Mother Snagsby stepped out of the carriage and I hurried after her.

‘Thank heavens you are here!’

Mrs Blackhorn was a marvellous creature – round of belly, fat of cheek, bad of breath. But it was what sat atop her head that really made an impression. A glorious crown of golden ringlets that would slip down Mrs Blackhorn’s brow as she fussed around her husband’s sickbed. She was forever yanking it back up.

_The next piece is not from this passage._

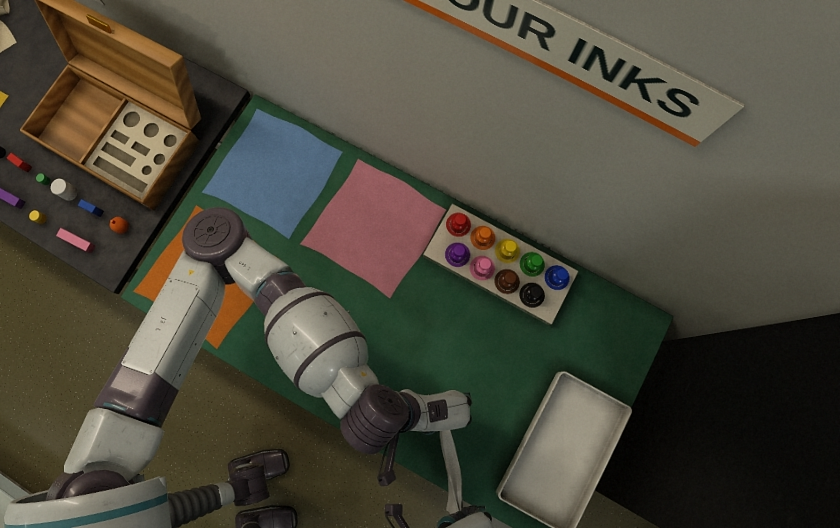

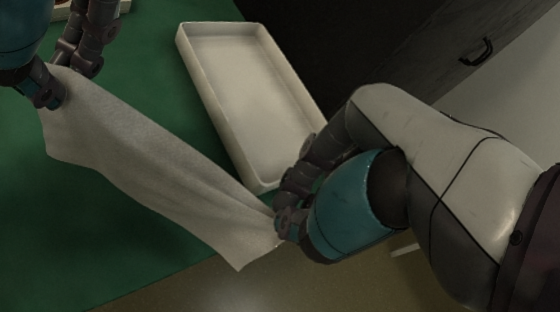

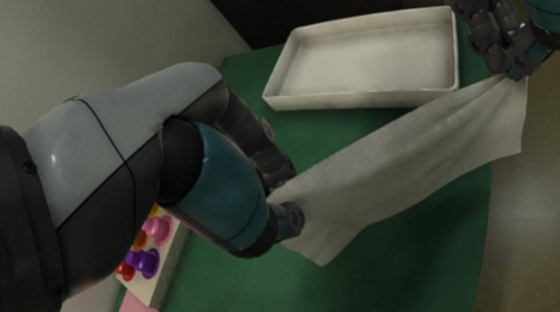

‘I have been counting the minutes!’ she bellowed, clutching at her perfectly dry handkerchief and ushering us into the darkened bedroom chamber. ‘Poor Mr Blackhorn is not long for this world. The doctor says his heart has finally given in. I’ve nursed him day and night – an angel, that’s what he calls me.’

‘A devil’s more like it!’ barked the dying man, lifting his pasty head from the pillow. ‘I’m doomed to die in this filthy bed, full of fleas and lumps, while you spend my money on your fancy ribbons and foolish curls.’

Ezra took off his tape measure and began the beastly task of taking Mr Blackhorn’s measurements.